Pots and tableware were strewn about on the ground of the kitchen, and an overturned table served as a makeshift bar for its battered door. Ami quickly transported two of the unconscious, bleeding 'health inspectors' to Snyder's infirmary. Brugli, the fat goblin cook, was standing amid the debris of her kitchen, staring with a malevolent grin at her largest pot, which was dancing on the stove. Ami noticed that its lid was secured with chains, and wisely decided not to inquire further. So far, her soldiers had been able to hold their own against the invasion forces more easily than she had expected, which was a relief. Her expression softened when she looked at Jadeite, who was sweating hard. "It's all right, you can let go of the glamour now. All the important parts of the vessel are now cut off from the exterior completely."

"Finally," the curly haired blonde said as he slumped in his chair and the light in his eyes died down. Immediately, a jolt went through the vessel as parts of it simply disappeared and it once again displayed the damages from the previous battle. With a loud groan, the floor inclined several degrees as the iceberg's balance changed.

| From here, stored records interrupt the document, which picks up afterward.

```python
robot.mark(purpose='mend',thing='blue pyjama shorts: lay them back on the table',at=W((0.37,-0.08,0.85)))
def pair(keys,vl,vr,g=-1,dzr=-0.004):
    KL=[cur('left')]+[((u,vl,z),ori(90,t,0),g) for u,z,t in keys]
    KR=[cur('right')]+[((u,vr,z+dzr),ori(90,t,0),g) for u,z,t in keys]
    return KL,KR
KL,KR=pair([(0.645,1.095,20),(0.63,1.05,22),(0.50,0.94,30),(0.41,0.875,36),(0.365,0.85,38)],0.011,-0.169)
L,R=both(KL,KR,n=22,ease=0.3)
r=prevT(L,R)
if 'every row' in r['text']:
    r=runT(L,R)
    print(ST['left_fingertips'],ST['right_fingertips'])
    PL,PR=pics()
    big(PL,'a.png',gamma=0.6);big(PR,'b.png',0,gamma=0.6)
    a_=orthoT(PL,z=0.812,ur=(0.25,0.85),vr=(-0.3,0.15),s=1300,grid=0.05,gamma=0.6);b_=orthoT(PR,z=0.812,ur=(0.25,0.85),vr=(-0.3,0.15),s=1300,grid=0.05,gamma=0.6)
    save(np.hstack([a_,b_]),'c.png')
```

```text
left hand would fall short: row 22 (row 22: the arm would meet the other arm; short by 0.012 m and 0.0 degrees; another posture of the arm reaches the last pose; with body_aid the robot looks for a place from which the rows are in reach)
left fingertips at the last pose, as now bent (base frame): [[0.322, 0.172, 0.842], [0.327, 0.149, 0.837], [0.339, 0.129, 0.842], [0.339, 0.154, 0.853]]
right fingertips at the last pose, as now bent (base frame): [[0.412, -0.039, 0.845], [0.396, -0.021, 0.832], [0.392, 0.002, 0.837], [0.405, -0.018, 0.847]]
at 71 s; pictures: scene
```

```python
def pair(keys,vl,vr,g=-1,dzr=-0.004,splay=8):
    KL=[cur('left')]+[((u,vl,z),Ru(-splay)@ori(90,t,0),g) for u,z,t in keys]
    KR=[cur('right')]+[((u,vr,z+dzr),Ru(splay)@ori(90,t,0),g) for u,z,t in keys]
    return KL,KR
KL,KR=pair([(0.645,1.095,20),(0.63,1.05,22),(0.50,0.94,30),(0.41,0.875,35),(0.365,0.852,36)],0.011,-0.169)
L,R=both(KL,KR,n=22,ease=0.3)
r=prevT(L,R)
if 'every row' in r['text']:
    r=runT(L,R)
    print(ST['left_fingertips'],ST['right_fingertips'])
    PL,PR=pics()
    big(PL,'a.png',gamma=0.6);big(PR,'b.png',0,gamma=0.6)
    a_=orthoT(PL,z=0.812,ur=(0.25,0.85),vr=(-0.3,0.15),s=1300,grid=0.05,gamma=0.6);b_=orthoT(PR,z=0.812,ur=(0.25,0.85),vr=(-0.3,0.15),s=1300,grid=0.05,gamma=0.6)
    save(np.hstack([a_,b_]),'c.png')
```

"Good work, Jadeite. You saved us here," Ami congratulated the dark general. A scowl marred her borrowed features when she returned her gaze to the divining pool, where Zarekos was staring into the air, jaw clenched in deep concentration. If her guess was right, the vampire lord was gathering troops as fast as he could and depositing them as close to the land he was banished from as he could, massing them for a devastating and desperate assault. Thankfully, he hadn't moved yet. "Jadeite, how much can you change the size of your portals?" she asked, and the crimson glow in her eyes intensified.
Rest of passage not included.